The knockout efficiency of two genes

The knock-out efficiency of both genes were different. In the knock-out experiment on SlINVINH1, we obtained six lines with the successful knock-out of the target gene from 14 positive lines. Its knock-out efficiency was 42.86%. In the knock-out experiment on SlVPE5, eight lines with the successful knock-out of the target gene were obtained from 13 positive lines, with a knock-out efficiency of 61.54%. Furthermore, the mutation types of the SlINVINH1 gene were mainly biallelic mutations and chimeras, while the mutation types of the SlVPE5 gene were mainly heterozygous (Figs. 2C and 2D; Table S2). This may be linked to the different types and structures of the genes (Pan et al., 2016; Li et al., 2018). According to previous research vector compontents, such as codon optimization of CRISPR/Cas9 gene, promoter, and structure of gRNA, may affect gene knockout efficiency (Dang et al., 2015; Ma et al., 2015; Čermák et al., 2017; Feike et al., 2019; Shao et al., 2020; Grützner et al., 2021).

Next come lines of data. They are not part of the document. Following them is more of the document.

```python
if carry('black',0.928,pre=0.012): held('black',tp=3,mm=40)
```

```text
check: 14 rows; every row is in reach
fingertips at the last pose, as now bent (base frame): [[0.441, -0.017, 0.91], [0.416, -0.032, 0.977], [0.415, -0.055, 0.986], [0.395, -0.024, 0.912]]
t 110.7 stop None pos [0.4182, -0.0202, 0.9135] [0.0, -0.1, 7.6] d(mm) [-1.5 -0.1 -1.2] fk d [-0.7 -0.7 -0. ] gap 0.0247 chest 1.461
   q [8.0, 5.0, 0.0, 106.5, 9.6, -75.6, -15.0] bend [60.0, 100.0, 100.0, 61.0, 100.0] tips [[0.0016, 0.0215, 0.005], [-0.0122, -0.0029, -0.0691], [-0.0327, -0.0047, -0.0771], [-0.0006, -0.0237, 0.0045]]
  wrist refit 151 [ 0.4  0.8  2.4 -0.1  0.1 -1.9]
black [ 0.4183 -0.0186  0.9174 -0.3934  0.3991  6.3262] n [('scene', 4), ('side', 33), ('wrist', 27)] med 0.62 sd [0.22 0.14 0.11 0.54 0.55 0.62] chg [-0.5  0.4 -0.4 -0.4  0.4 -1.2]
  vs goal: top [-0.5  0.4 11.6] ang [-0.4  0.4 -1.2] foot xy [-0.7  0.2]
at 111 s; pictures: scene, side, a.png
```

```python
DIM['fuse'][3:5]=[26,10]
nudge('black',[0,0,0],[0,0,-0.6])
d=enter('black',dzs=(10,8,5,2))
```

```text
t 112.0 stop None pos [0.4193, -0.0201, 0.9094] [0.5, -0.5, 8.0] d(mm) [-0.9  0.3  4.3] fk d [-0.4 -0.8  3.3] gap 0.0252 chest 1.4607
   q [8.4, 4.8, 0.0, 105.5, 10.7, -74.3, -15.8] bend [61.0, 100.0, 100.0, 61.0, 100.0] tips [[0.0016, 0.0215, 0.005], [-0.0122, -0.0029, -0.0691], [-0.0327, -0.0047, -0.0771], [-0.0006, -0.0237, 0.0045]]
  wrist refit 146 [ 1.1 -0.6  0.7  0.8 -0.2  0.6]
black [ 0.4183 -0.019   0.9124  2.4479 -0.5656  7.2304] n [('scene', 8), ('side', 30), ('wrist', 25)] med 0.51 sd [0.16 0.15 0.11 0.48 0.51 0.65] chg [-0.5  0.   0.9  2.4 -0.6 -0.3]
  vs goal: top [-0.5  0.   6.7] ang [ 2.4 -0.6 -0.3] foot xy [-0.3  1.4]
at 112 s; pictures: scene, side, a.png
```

Effective improvements to the commercial traits of tomato

We obtained two homozygous lines (F₂–1 and F₂–2) with mutations in both the functional gene loci, excluding exogenous Cas9, and found that both the soluble sugar and TSS content in tomato fruits were significantly increased (Fig. 4), facilitating the rapid improvement of the commercial traits of tomatoes. Our study confirmed the feasibility of target gene editing by the transfer of Cas9 and sgRNA, and the subsequent application of conventional methods such as hybridization and inbreeding. Two mutation sites may be brought together, however, the mutation site could be made homozygous and the exogenous gene Cas9 could be eradicated. This method greatly shortened the breeding cycle to improve tomato varieties. It also completely eliminated various risk factors associated with the exogenous genes. This system will improve technological innovation and progress in tomato breeding, and has tremendous potential in a variety of applications.